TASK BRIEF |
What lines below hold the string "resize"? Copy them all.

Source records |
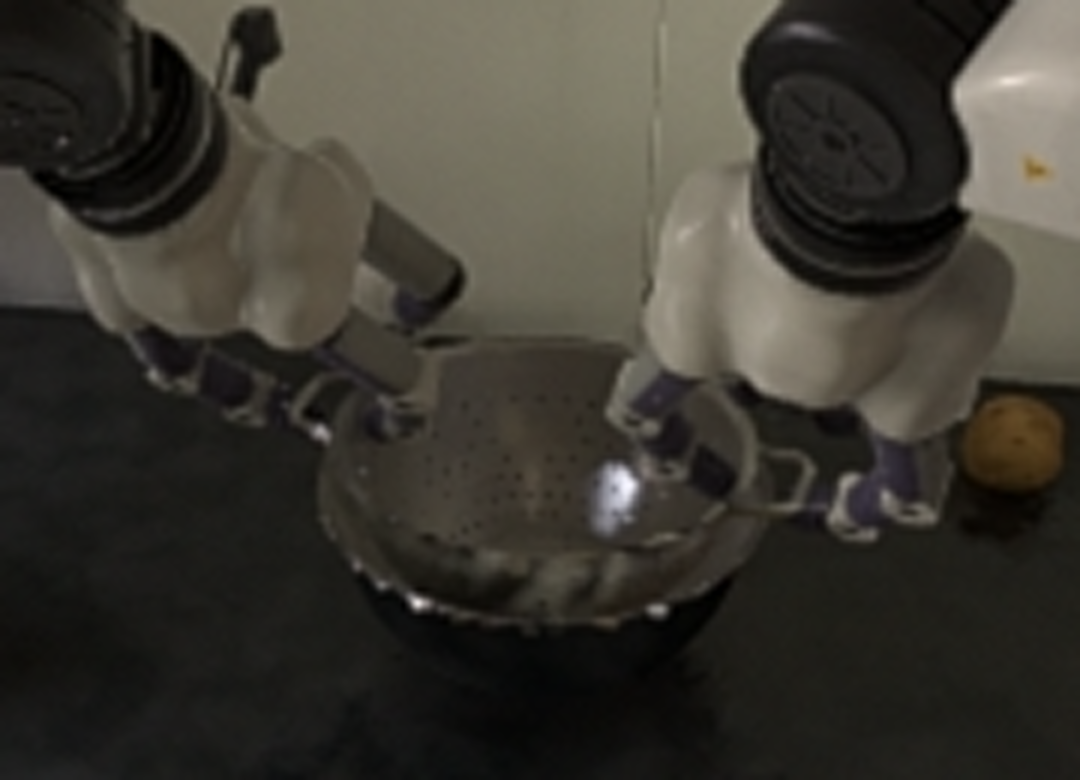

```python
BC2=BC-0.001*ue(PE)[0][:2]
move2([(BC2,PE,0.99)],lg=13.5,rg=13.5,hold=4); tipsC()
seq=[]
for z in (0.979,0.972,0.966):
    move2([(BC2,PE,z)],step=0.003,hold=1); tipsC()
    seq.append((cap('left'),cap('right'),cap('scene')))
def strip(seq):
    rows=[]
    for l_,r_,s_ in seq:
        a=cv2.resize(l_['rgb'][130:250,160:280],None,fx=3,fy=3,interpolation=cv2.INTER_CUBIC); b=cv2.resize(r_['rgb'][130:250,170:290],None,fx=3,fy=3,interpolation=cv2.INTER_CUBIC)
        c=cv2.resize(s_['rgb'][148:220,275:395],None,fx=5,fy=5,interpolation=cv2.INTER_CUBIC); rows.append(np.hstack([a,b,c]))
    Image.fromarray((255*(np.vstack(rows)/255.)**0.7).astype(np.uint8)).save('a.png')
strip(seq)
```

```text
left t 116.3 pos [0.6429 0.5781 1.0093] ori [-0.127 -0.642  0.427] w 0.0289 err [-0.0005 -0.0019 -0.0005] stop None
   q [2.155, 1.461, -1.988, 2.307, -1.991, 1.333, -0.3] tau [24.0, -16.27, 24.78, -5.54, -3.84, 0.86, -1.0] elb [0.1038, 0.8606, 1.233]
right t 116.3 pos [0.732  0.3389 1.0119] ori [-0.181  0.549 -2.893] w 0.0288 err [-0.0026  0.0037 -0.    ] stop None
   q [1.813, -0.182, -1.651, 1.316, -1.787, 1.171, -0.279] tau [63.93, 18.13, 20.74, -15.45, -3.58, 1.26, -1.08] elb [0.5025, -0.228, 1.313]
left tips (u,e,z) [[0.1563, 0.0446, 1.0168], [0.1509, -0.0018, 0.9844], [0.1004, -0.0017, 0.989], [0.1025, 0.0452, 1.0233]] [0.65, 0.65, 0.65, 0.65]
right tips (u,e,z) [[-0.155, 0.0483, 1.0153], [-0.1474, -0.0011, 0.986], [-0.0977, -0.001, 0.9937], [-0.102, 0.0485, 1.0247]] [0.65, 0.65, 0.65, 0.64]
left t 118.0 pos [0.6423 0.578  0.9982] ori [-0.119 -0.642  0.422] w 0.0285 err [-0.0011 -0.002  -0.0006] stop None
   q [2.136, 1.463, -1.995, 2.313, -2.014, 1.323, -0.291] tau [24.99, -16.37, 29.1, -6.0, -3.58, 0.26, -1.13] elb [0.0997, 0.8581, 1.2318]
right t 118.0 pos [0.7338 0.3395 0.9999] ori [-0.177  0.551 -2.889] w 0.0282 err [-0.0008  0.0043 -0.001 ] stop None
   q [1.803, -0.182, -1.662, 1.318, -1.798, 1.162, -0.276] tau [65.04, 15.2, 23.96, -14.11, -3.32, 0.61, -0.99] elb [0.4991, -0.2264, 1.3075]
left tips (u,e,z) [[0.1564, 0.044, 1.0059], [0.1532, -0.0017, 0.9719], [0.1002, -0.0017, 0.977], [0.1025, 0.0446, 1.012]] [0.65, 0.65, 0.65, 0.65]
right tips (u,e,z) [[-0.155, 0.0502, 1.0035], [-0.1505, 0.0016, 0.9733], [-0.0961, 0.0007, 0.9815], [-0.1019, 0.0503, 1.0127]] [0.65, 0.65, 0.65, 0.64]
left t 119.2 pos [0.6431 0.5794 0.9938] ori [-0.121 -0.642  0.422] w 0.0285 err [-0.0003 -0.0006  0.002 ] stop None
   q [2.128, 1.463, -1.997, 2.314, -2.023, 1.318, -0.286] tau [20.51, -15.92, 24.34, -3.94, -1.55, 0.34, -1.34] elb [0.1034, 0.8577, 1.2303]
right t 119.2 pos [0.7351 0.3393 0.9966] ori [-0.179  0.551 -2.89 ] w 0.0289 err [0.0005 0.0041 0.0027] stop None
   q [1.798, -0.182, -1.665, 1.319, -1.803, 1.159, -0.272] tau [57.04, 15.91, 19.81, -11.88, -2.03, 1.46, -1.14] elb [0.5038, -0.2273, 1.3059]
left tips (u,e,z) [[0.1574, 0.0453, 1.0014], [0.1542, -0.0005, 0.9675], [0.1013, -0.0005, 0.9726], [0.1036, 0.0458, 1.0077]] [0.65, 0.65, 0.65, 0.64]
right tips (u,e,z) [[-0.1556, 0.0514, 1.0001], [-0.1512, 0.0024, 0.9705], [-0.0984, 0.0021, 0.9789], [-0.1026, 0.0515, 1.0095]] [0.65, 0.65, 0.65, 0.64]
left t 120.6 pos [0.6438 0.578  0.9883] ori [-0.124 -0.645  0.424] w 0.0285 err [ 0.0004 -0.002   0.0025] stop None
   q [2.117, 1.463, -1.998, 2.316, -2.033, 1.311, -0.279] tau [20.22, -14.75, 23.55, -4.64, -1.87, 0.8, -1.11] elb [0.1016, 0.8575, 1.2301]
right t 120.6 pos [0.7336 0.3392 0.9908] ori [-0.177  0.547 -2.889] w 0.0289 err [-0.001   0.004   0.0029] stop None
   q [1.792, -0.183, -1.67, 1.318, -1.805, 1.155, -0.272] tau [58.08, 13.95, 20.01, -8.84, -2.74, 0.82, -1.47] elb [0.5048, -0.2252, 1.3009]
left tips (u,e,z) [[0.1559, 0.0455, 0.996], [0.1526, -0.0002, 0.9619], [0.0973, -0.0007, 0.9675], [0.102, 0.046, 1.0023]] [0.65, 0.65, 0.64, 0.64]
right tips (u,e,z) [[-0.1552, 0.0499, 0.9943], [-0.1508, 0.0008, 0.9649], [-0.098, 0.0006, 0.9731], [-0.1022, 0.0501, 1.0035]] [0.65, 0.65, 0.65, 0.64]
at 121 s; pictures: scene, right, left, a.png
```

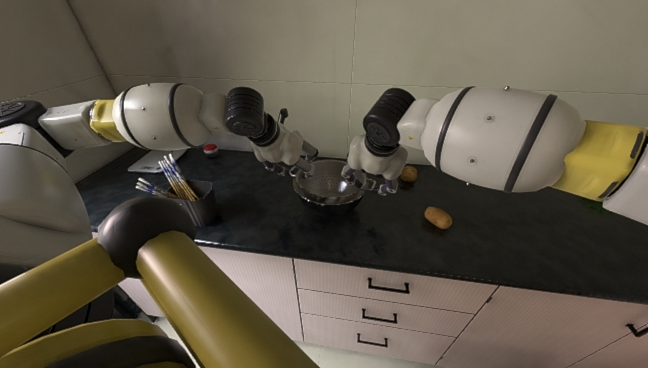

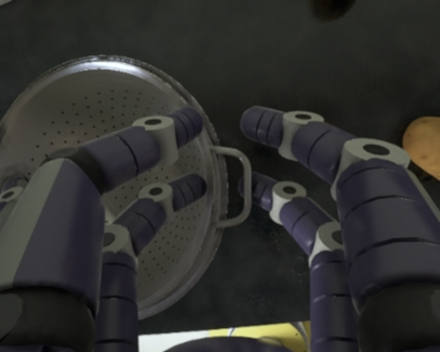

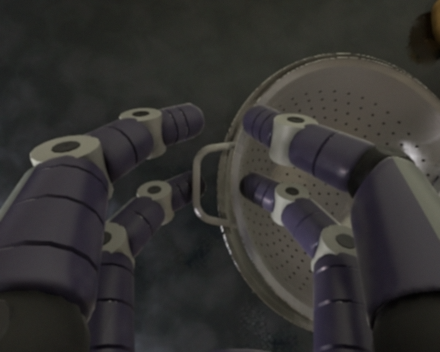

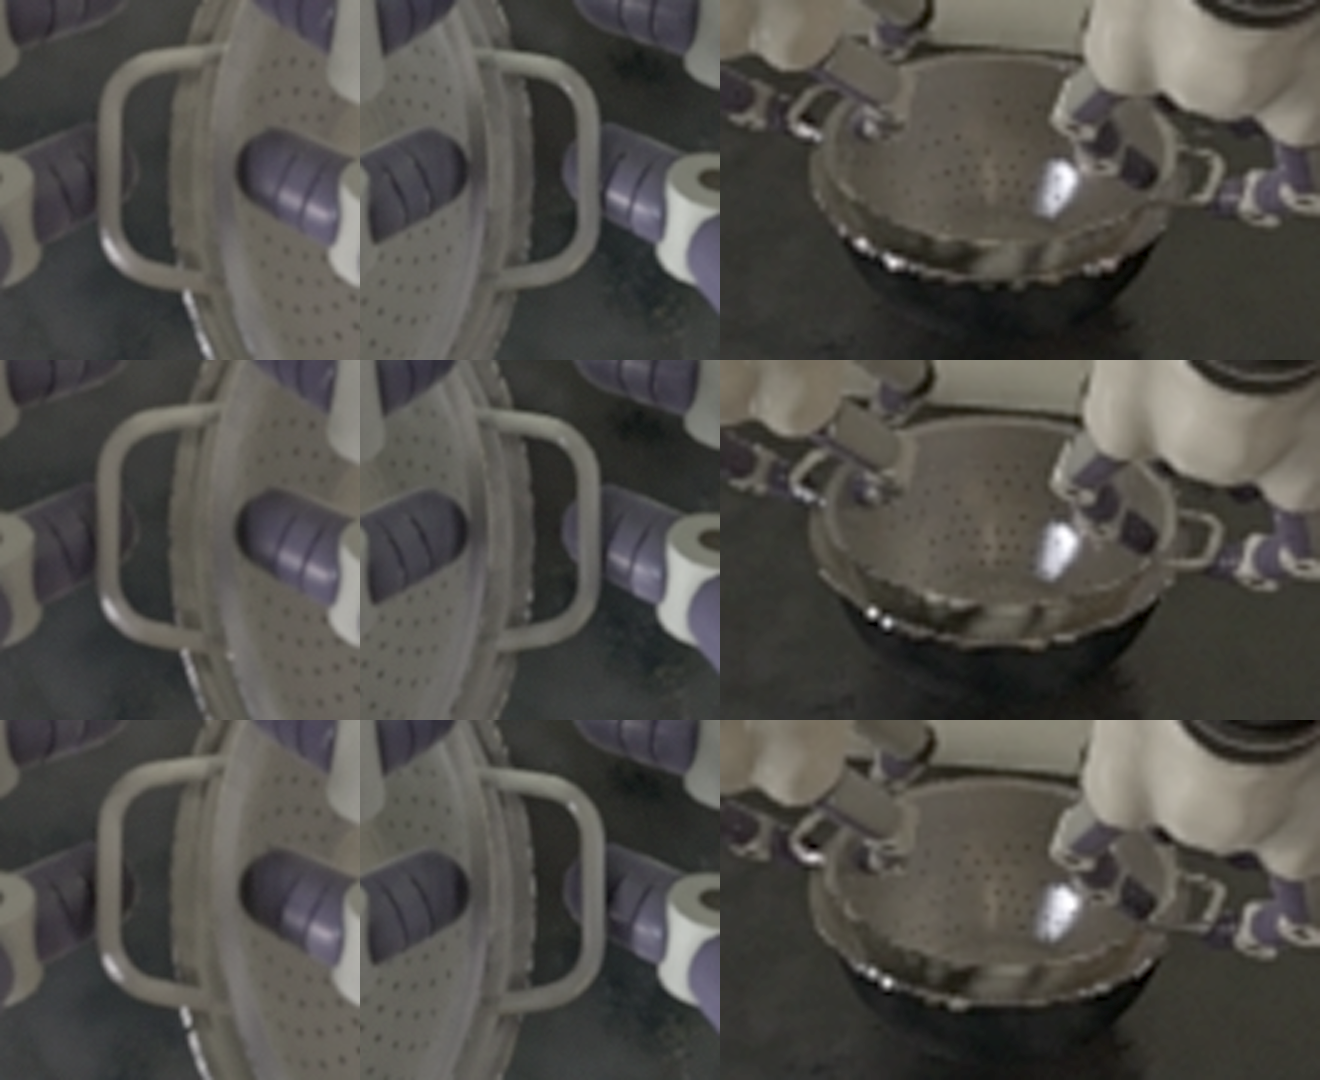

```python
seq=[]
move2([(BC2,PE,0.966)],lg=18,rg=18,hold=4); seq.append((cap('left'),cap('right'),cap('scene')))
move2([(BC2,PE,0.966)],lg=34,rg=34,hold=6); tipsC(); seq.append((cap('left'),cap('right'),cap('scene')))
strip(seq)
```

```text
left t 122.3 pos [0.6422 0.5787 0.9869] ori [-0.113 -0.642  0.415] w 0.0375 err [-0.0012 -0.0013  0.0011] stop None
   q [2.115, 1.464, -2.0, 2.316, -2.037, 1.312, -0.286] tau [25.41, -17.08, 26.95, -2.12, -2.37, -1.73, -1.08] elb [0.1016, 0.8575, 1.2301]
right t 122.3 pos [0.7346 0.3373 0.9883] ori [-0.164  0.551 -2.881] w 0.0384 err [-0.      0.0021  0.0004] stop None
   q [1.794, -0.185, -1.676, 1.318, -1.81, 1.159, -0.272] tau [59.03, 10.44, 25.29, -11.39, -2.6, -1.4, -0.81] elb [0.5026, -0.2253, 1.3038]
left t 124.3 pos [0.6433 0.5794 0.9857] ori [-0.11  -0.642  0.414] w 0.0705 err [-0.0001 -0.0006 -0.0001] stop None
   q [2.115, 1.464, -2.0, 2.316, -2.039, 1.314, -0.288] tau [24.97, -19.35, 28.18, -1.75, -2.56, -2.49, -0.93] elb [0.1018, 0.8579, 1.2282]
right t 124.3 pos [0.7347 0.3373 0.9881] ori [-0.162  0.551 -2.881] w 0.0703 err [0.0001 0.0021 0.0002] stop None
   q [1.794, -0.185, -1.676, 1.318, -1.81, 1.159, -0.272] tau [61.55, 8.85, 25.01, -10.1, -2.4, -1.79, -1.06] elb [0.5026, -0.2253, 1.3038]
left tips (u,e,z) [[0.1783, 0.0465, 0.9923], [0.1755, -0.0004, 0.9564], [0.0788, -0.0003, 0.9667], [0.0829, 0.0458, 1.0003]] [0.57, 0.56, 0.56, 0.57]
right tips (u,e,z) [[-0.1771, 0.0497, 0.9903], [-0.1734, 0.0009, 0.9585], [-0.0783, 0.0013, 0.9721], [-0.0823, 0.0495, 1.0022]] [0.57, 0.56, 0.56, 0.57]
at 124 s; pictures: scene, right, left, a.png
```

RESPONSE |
        a=cv2.resize(l_['rgb'][130:250,160:280],None,fx=3,fy=3,interpolation=cv2.INTER_CUBIC); b=cv2.resize(r_['rgb'][130:250,170:290],None,fx=3,fy=3,interpolation=cv2.INTER_CUBIC)
        c=cv2.resize(s_['rgb'][148:220,275:395],None,fx=5,fy=5,interpolation=cv2.INTER_CUBIC); rows.append(np.hstack([a,b,c]))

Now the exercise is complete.